Adapun form untuk melakukan audit 5R tersebut adalah sebagai berikut :
Sumber General Electric Material
Gambar 2.43 Contoh Gambar 5R
2.2.5.3 COQ ( Cost of Quality )
Istilah Cost of Quality banyak digunakan dalam berbagai industri. Kadang-kadang disebut dengan istilah yang sedikit lebih singkat, yaitu Quality Cost. Apapun bentuk yang dipakai, istilah ini seringkali salah diartikan. Cost of Quality bukan biaya
yang dibutuhkan untuk membuat produk yang berkualitas. Cost of Quality adalah biaya yang timbul karena tidak menghasilkan produk atau servis berkualitas.
Setiap kali kita mengulang pekerjaan, maka biaya kualitas akan naik.
Berikut ini contoh- contoh pekerjaan ulang yang seringkali dilakukan demi tercapainya kualitas yang diinginkan.
• rework barang jadi
• pengecekan atau inspeksi ulang produk • pembuatan ulang atau modifikasi tooling
• pengulangan pekerjaan pada sektor pelayanan, misalnya mengulang proses pengajuan pinjaman, penggantian makanan di sebuah restoran, dsb.
Secara singkat semua biaya yang ditimbulkan akibat kualitas tidak dihasilkan pada saat pertama kali dikerjakan adalah bagian dari Cost of Quality.
secara umum Cost of Quality dibagi menjadi beberapa bagian, yaitu: • Prevention Cost
Semua biaya yang dikeluarkan untuk mencegah problem kualitas dihasilkan. Misalnya biaya review, biaya selama proses APQP, survei kemampuan supplier, evaluasi process capability, proyek-proyek untuk memperbaiki kualitas, training dan pendidikan teknis.
• Appraisal Cost
Semua biaya yang berhubungan dengan pengukuran, evaluasi atau audit produk atau servis untuk memastikan kesesuaian terhadap standar kualitas
atau persyaratan lainnya. Misalnya incoming inspection terhadap bahan baku, in-process inspection produk, final inspection produk, audit produk, kalibrasi alat ukur dan kalibrasi mesin.
• Failure Cost
Biaya yang ditimbulkan akibat produk atau servis tidak sesuai dengan persyaratan customer atau ketentuan lainnya. Failure Cost biasanya dibagi menjadi 2, yaitu:
• Internal failure cost
Yaitu biaya yang ditimbulkan sebelum produk dikirim ke customer. Misalnya scrap, rework, inspeksi ulang, downgrade produk.
• External failure cost
Yaitu biaya yang ditimbulkan setelah pengiriman produk ke customer. Misalnya biaya untuk menangani komplain dari customer, pengembalian barang oleh customer, warranty claim, penarikan produk yang telah beredar (product recall).

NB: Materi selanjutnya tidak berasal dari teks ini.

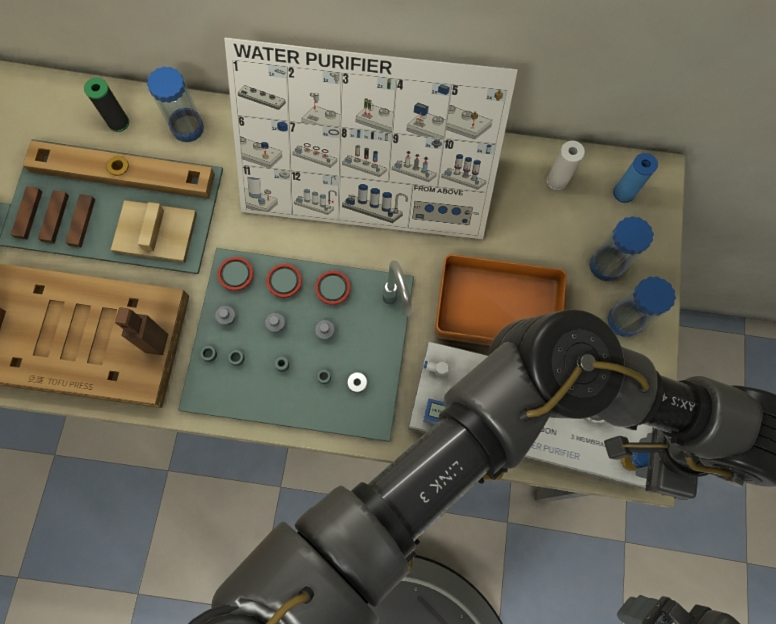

Cost of Quality adalah penjumlahan dari semua biaya-biaya diatas. Jadi Cost of quality berbeda dengan actual cost produk, dimana biasanya yang diperhitungkan
hanya berupa komponen material, ongkos produksi, ongkos pengiriman dan margin keuntungan. Cost of Quality mendata semua tindakan yang dilakukan baik untuk mencegah terjadinya problem (preventive cost), untuk memastikan tidak ada problem
(appraisal cost) dan untuk menindaklanjuti problem yang ada (failure cost), baik sebelum dikirim ke customer ataupun setelah dikirim ke customer.